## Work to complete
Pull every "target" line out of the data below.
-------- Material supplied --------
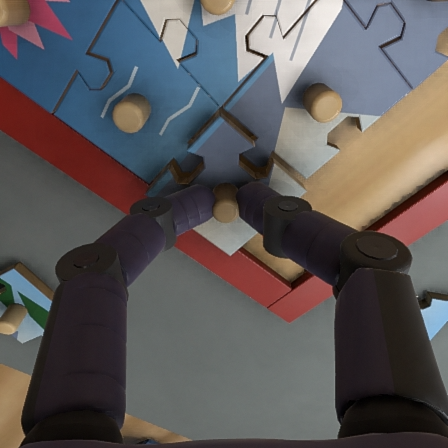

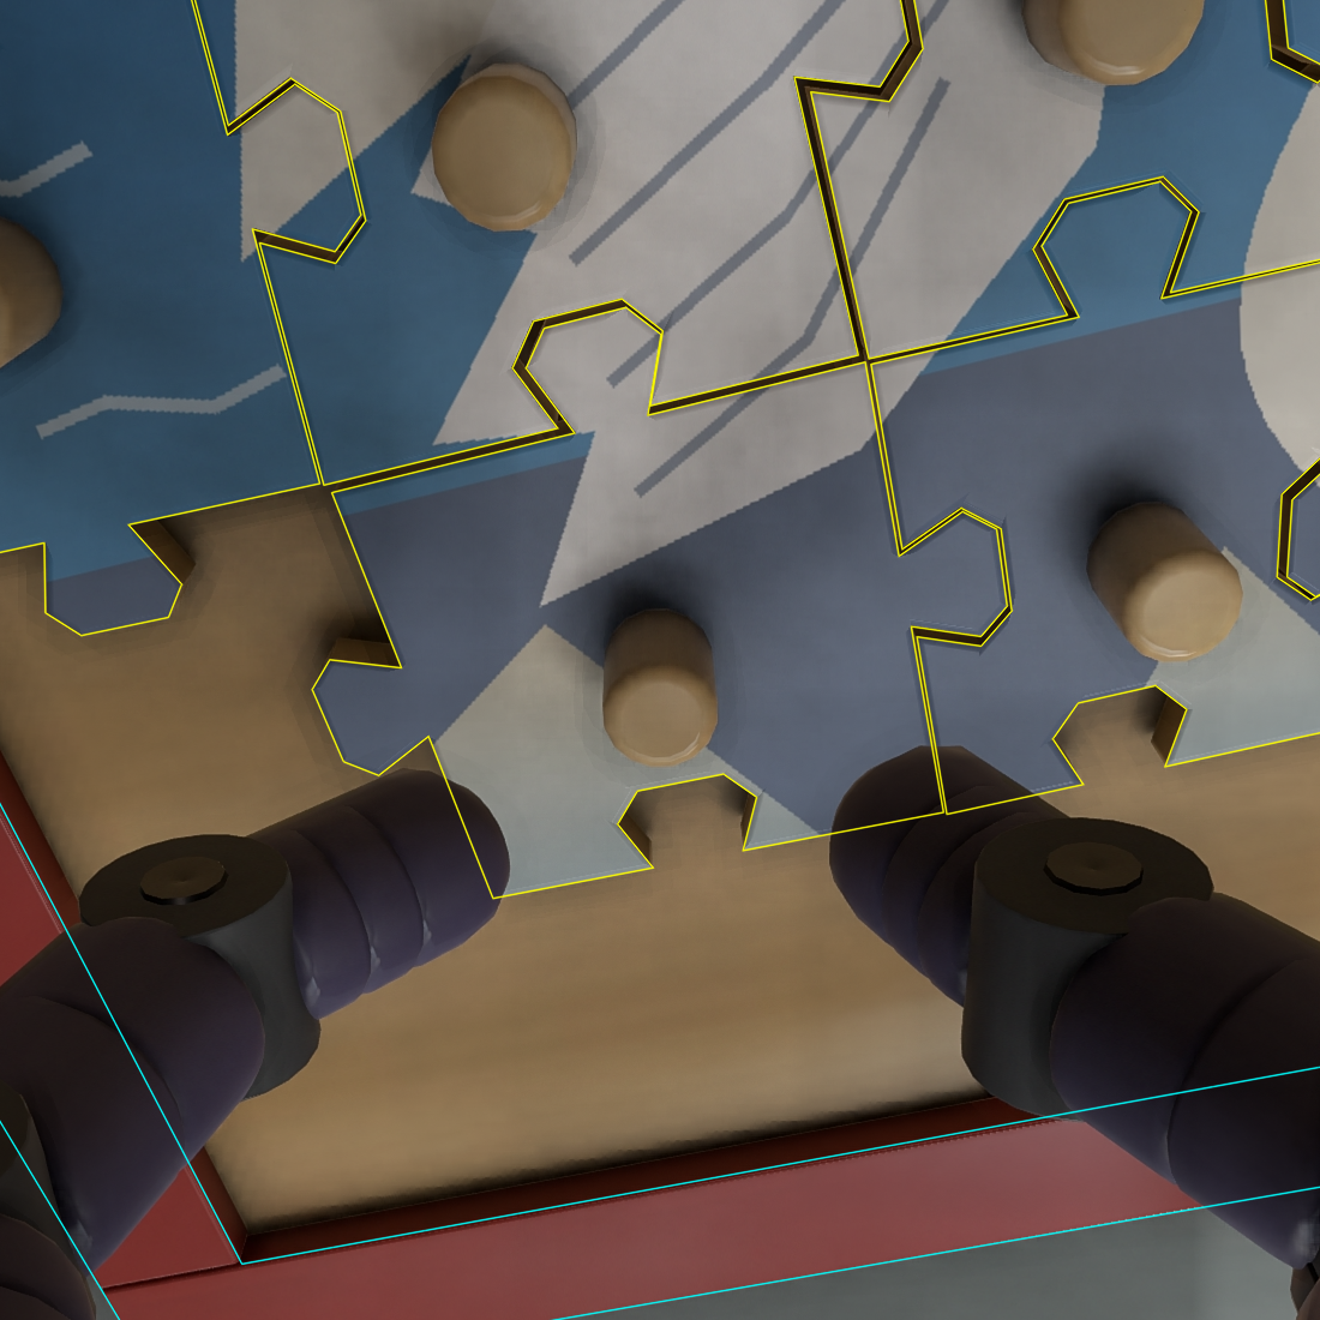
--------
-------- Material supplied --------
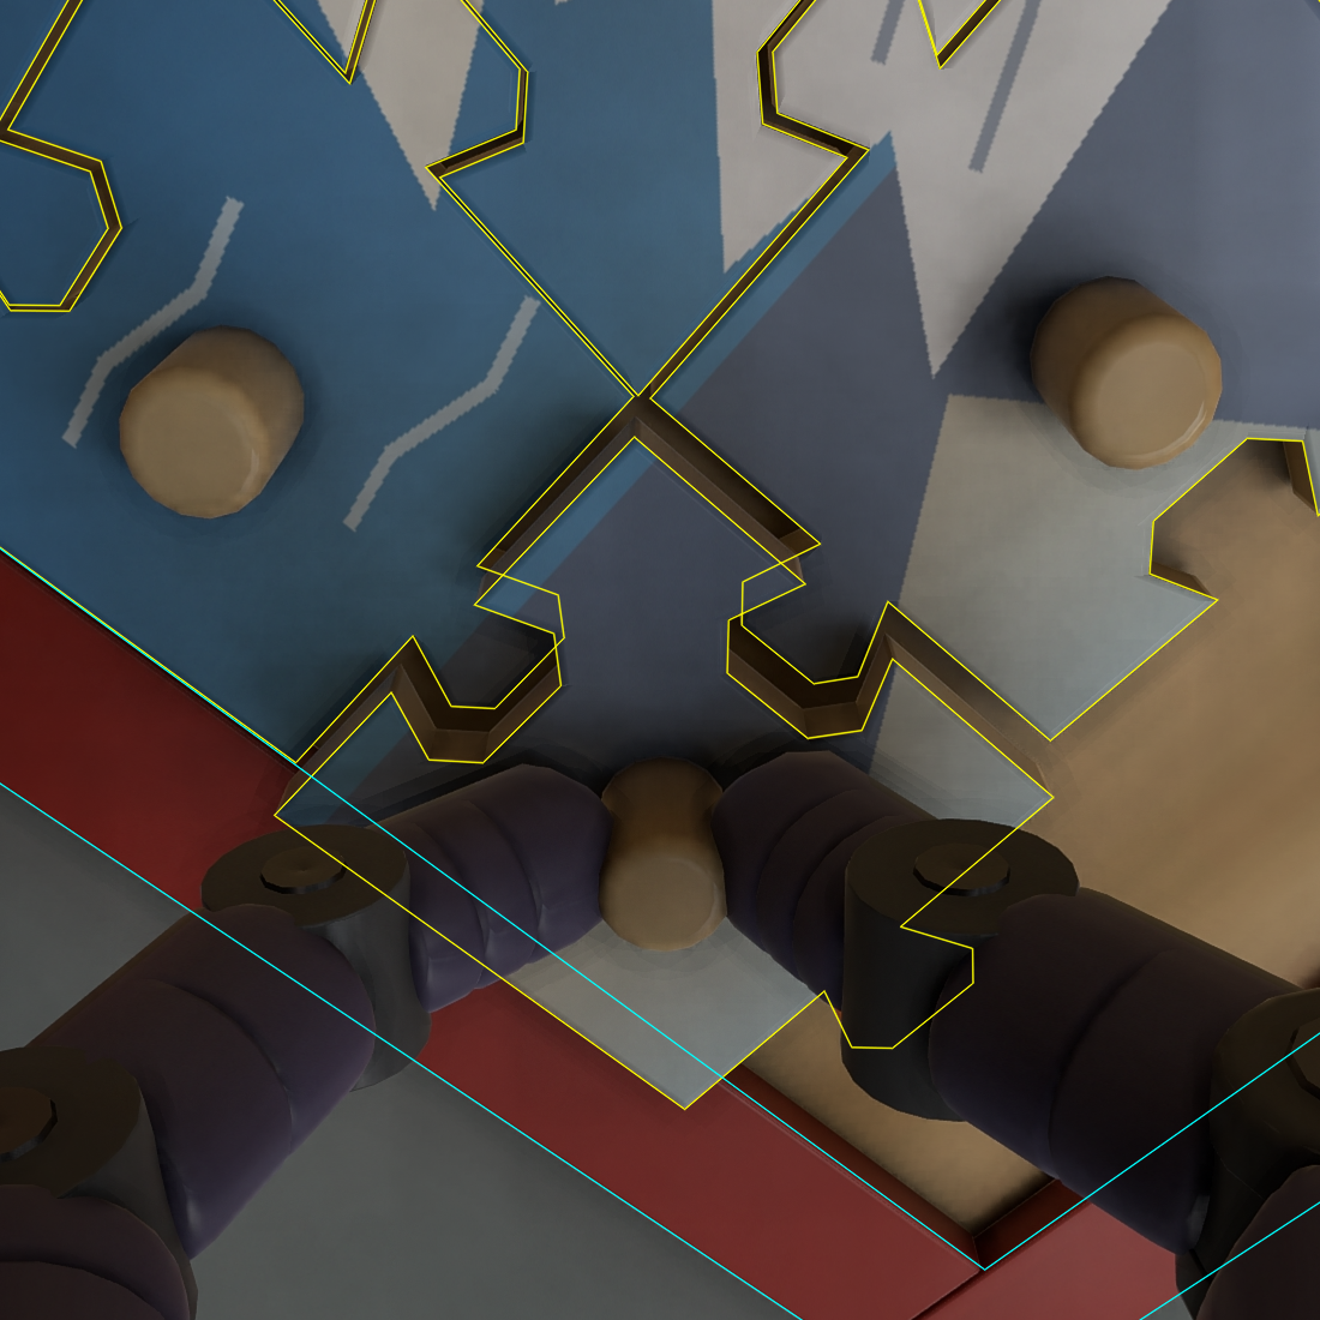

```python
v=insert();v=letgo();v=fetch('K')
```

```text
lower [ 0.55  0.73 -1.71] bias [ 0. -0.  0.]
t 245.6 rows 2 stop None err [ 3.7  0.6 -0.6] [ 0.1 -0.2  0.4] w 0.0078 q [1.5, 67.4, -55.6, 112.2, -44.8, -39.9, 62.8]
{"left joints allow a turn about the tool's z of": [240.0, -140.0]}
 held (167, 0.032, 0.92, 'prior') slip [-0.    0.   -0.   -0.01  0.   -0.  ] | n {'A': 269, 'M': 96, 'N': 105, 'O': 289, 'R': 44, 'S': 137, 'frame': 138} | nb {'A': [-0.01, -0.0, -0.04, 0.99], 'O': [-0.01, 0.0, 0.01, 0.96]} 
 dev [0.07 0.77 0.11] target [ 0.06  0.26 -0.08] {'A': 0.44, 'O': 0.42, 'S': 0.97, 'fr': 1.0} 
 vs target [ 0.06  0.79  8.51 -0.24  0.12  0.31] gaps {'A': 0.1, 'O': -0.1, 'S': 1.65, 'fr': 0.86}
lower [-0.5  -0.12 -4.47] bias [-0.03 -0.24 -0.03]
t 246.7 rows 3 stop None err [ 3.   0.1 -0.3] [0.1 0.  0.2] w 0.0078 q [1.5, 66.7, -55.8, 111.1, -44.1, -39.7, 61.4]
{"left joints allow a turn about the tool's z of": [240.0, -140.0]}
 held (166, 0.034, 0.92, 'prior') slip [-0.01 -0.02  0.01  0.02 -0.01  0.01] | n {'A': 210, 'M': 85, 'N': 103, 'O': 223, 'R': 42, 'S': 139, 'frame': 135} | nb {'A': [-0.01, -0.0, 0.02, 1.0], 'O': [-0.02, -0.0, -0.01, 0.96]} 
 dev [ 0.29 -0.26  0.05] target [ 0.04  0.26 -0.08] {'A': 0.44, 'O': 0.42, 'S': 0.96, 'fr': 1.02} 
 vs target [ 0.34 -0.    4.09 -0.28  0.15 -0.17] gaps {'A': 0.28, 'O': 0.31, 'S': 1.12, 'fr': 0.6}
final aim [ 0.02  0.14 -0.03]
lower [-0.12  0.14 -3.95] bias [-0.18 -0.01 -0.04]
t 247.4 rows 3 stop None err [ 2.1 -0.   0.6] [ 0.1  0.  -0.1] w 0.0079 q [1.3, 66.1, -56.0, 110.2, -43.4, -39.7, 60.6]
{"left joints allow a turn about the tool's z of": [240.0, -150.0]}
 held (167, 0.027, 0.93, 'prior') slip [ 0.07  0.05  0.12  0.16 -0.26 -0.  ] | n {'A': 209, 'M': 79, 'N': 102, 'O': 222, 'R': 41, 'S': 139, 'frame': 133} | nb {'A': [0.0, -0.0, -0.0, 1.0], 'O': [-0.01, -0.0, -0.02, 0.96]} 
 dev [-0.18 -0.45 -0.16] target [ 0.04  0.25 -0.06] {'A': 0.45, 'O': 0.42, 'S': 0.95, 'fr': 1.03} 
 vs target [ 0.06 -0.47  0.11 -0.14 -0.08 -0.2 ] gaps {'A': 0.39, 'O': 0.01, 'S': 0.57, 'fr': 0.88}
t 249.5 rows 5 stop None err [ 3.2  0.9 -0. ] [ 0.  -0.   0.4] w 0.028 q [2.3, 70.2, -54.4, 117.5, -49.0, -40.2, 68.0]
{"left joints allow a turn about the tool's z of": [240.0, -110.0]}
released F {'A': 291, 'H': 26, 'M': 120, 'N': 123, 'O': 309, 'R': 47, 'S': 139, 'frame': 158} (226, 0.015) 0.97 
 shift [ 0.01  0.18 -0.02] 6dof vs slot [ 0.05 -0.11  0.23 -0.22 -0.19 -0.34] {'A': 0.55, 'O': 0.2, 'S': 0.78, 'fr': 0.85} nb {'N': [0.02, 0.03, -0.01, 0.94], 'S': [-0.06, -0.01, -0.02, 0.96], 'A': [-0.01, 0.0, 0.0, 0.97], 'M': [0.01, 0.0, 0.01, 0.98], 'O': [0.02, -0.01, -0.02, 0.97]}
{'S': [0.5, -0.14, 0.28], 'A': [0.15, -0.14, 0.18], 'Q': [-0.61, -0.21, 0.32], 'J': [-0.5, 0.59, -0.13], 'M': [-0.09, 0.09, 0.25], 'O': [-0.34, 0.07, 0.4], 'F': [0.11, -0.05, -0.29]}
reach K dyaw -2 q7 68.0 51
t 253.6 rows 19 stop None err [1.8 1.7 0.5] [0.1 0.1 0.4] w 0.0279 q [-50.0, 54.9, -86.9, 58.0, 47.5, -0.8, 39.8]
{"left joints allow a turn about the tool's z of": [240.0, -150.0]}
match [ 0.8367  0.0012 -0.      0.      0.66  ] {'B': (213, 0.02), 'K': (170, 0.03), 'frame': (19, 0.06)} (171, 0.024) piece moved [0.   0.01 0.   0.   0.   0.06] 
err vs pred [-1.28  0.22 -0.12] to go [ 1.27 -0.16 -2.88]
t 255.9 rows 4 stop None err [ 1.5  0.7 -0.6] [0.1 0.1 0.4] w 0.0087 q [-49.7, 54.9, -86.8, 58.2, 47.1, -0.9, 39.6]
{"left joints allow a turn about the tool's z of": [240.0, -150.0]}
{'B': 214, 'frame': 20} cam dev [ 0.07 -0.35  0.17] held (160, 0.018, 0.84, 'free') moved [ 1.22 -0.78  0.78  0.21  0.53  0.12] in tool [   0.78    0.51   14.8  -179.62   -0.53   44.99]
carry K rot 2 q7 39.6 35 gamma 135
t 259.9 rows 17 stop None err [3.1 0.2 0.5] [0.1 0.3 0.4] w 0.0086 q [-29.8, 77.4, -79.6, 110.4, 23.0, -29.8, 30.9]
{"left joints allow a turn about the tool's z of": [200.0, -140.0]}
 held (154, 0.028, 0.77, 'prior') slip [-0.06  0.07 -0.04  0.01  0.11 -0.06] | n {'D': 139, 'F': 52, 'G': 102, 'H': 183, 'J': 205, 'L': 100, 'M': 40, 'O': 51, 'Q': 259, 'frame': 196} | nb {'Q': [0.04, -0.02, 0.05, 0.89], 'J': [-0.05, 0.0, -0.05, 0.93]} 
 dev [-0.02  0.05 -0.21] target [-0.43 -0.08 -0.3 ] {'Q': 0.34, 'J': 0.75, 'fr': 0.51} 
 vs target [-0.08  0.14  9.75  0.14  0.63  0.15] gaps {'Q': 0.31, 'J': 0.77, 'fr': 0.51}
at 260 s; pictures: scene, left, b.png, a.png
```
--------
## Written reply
 dev [0.07 0.77 0.11] target [ 0.06  0.26 -0.08] {'A': 0.44, 'O': 0.42, 'S': 0.97, 'fr': 1.0} 
 vs target [ 0.06  0.79  8.51 -0.24  0.12  0.31] gaps {'A': 0.1, 'O': -0.1, 'S': 1.65, 'fr': 0.86}
 dev [ 0.29 -0.26  0.05] target [ 0.04  0.26 -0.08] {'A': 0.44, 'O': 0.42, 'S': 0.96, 'fr': 1.02} 
 vs target [ 0.34 -0.    4.09 -0.28  0.15 -0.17] gaps {'A': 0.28, 'O': 0.31, 'S': 1.12, 'fr': 0.6}
 dev [-0.18 -0.45 -0.16] target [ 0.04  0.25 -0.06] {'A': 0.45, 'O': 0.42, 'S': 0.95, 'fr': 1.03} 
 vs target [ 0.06 -0.47  0.11 -0.14 -0.08 -0.2 ] gaps {'A': 0.39, 'O': 0.01, 'S': 0.57, 'fr': 0.88}
 dev [-0.02  0.05 -0.21] target [-0.43 -0.08 -0.3 ] {'Q': 0.34, 'J': 0.75, 'fr': 0.51} 
 vs target [-0.08  0.14  9.75  0.14  0.63  0.15] gaps {'Q': 0.31, 'J': 0.77, 'fr': 0.51}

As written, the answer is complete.